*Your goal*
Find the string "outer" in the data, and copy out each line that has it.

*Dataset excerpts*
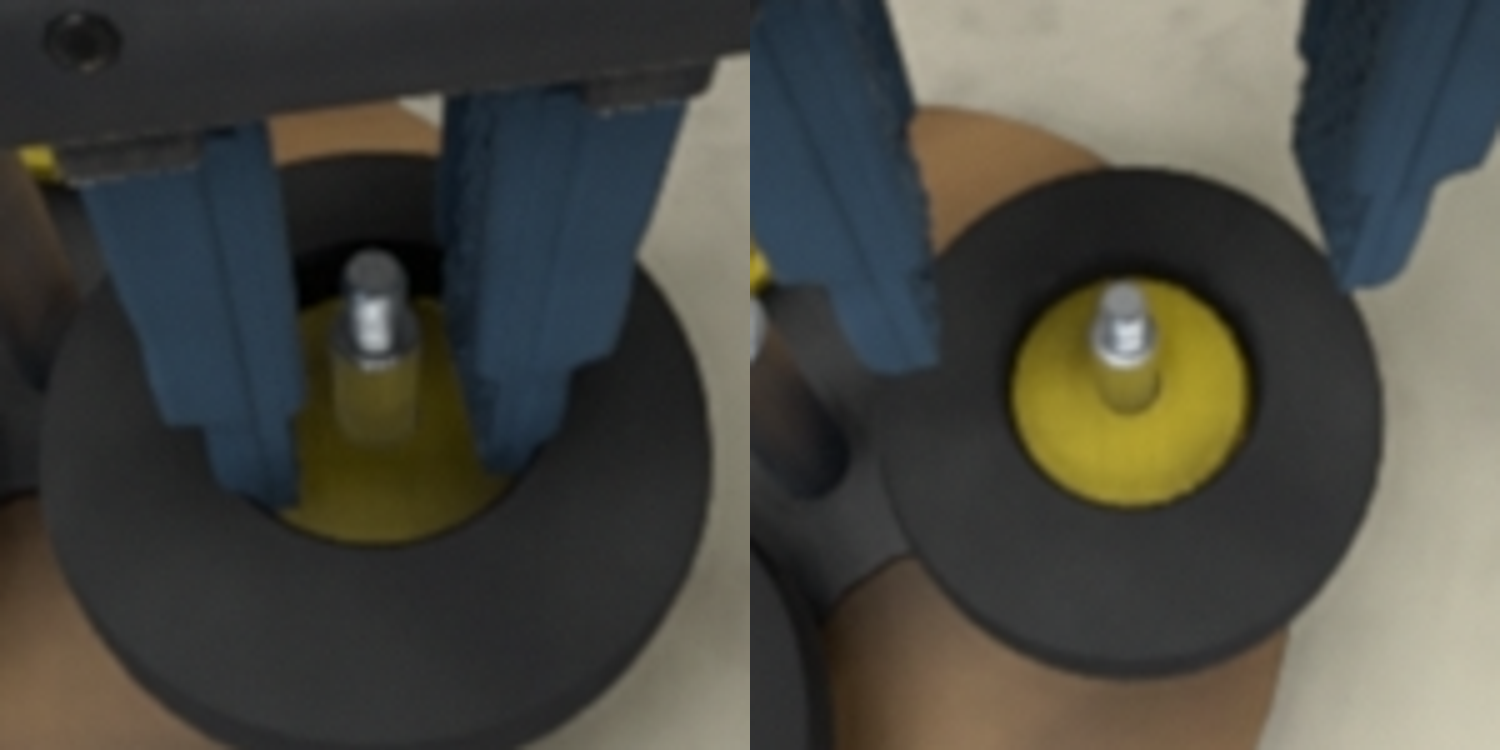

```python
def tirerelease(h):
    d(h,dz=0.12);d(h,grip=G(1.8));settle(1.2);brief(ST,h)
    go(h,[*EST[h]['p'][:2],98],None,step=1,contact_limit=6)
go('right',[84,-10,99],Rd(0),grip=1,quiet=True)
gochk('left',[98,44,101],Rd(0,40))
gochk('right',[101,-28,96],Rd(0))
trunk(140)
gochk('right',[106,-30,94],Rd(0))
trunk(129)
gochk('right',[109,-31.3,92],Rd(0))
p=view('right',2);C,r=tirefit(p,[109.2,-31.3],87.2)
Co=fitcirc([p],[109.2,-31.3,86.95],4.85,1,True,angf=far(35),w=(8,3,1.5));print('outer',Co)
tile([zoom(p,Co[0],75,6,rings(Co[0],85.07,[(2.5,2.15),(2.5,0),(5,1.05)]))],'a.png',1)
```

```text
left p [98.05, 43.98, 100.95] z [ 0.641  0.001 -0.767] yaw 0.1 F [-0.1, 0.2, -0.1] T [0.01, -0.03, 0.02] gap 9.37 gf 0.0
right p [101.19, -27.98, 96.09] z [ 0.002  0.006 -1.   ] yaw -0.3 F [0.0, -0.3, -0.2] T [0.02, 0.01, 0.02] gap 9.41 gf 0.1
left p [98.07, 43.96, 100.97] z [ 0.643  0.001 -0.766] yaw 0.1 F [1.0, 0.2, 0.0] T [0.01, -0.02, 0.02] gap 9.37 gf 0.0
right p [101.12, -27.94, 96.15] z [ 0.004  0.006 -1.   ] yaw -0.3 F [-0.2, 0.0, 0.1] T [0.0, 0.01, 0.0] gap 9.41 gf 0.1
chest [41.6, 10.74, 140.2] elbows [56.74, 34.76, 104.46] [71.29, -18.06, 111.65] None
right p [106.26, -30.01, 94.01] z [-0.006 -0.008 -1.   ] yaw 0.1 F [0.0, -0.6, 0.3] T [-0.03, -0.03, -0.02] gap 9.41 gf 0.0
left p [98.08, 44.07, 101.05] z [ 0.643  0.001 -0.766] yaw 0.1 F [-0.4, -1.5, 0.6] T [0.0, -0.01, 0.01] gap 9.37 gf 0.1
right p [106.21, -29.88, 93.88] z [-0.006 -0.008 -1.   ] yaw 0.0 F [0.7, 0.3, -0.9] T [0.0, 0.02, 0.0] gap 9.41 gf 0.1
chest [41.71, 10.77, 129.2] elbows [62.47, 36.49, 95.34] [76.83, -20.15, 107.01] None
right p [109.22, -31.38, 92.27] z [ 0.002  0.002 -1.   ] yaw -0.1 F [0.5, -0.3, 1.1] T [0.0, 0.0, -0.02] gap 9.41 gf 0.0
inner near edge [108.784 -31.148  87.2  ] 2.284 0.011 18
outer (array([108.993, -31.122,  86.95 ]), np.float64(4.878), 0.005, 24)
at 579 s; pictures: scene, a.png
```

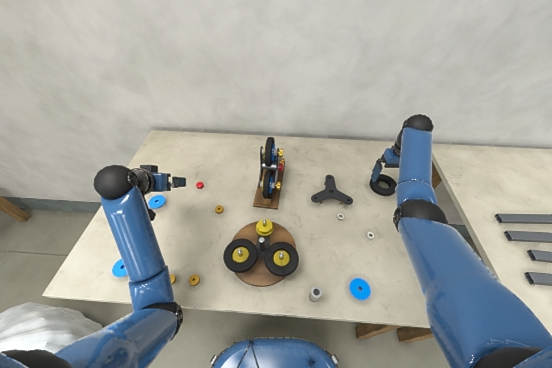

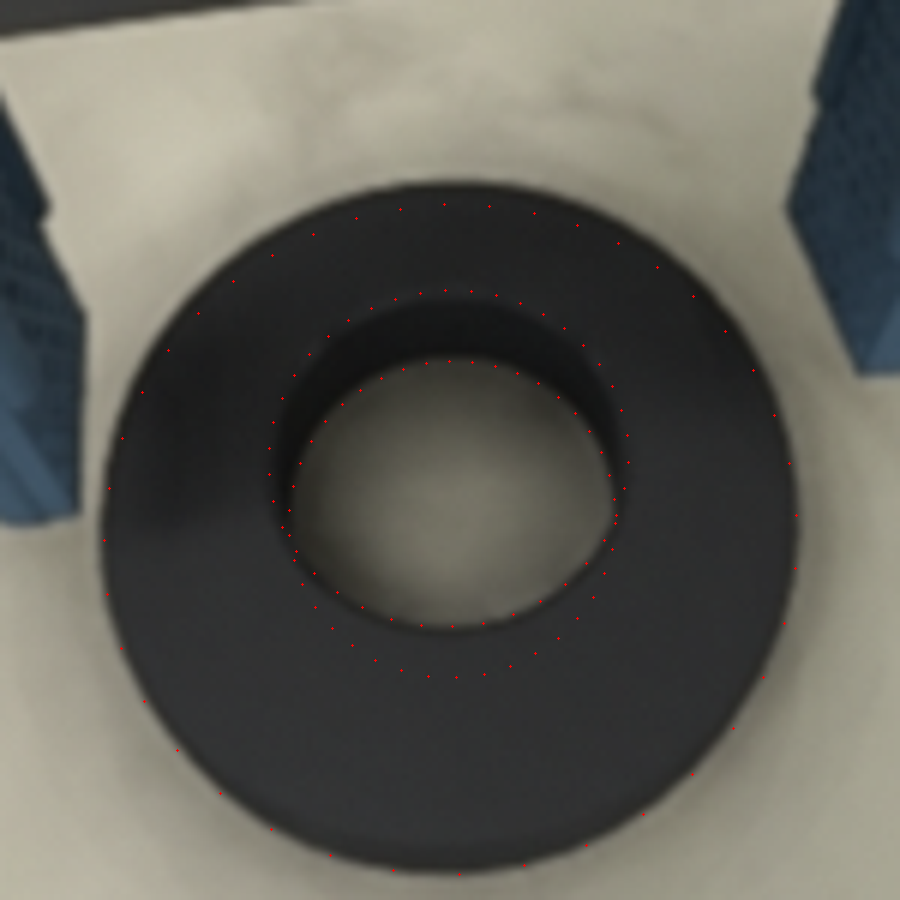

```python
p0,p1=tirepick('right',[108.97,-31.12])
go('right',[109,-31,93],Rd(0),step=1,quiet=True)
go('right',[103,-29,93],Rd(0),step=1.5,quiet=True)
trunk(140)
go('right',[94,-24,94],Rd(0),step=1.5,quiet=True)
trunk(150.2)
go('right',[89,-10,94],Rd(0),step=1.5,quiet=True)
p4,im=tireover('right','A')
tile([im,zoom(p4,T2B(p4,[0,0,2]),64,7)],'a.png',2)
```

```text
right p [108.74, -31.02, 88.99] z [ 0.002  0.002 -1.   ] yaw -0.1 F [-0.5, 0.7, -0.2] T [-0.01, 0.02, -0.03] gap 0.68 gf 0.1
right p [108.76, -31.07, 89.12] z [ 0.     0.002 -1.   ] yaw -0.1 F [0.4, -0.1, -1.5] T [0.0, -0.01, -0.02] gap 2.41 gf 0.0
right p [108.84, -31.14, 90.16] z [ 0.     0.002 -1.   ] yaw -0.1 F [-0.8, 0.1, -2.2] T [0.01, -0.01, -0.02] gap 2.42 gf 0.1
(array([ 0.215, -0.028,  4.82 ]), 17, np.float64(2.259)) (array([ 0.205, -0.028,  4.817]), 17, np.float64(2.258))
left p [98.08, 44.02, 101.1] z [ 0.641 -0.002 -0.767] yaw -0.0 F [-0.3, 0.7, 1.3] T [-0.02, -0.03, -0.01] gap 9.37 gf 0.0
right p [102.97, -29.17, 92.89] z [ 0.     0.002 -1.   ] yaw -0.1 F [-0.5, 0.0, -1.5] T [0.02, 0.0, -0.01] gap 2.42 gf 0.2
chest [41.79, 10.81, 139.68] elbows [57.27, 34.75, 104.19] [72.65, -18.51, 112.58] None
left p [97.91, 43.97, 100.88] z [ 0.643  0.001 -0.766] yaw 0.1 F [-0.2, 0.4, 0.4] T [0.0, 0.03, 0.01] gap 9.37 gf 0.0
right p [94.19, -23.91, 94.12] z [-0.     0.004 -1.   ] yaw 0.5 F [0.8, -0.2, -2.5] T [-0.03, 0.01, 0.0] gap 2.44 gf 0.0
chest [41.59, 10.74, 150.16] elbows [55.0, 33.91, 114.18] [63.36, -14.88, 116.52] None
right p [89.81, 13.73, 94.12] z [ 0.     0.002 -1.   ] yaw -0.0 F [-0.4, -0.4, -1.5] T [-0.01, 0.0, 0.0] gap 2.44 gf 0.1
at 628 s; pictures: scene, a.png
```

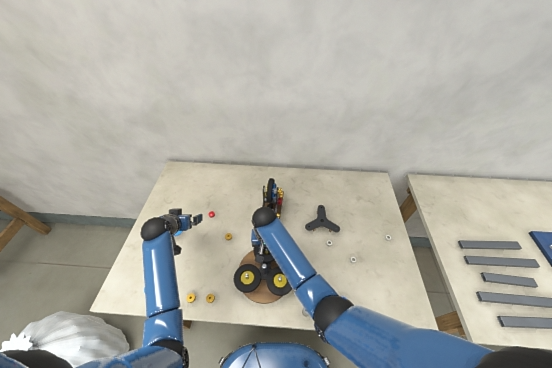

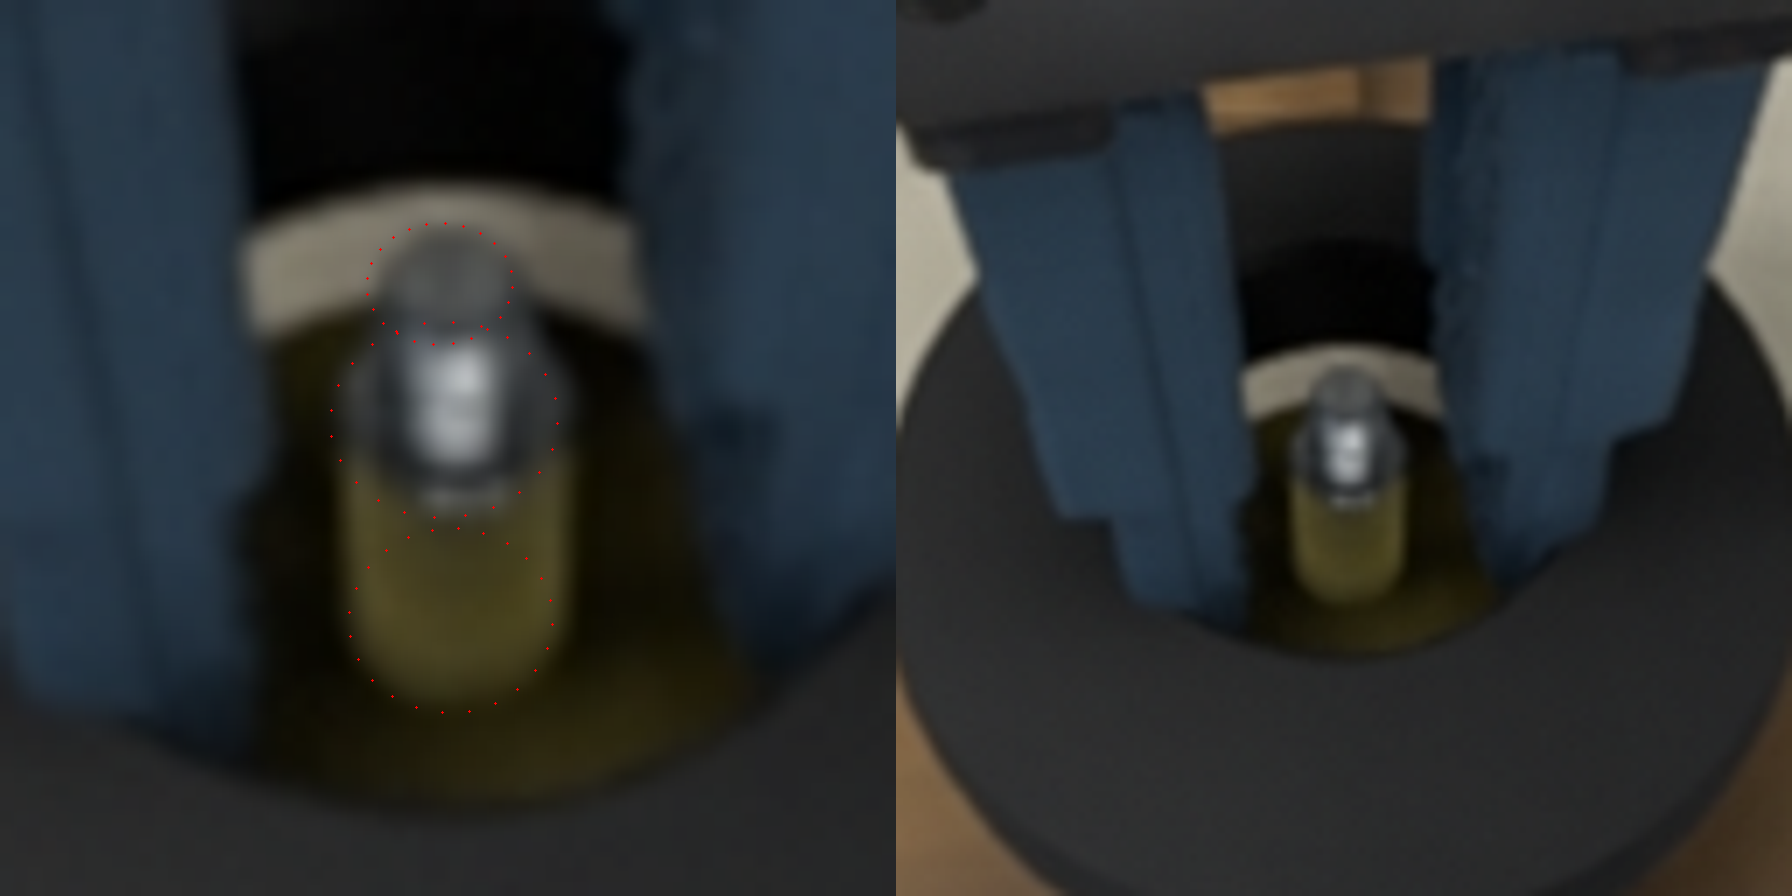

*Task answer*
Co=fitcirc([p],[109.2,-31.3,86.95],4.85,1,True,angf=far(35),w=(8,3,1.5));print('outer',Co)
outer (array([108.993, -31.122,  86.95 ]), np.float64(4.878), 0.005, 24)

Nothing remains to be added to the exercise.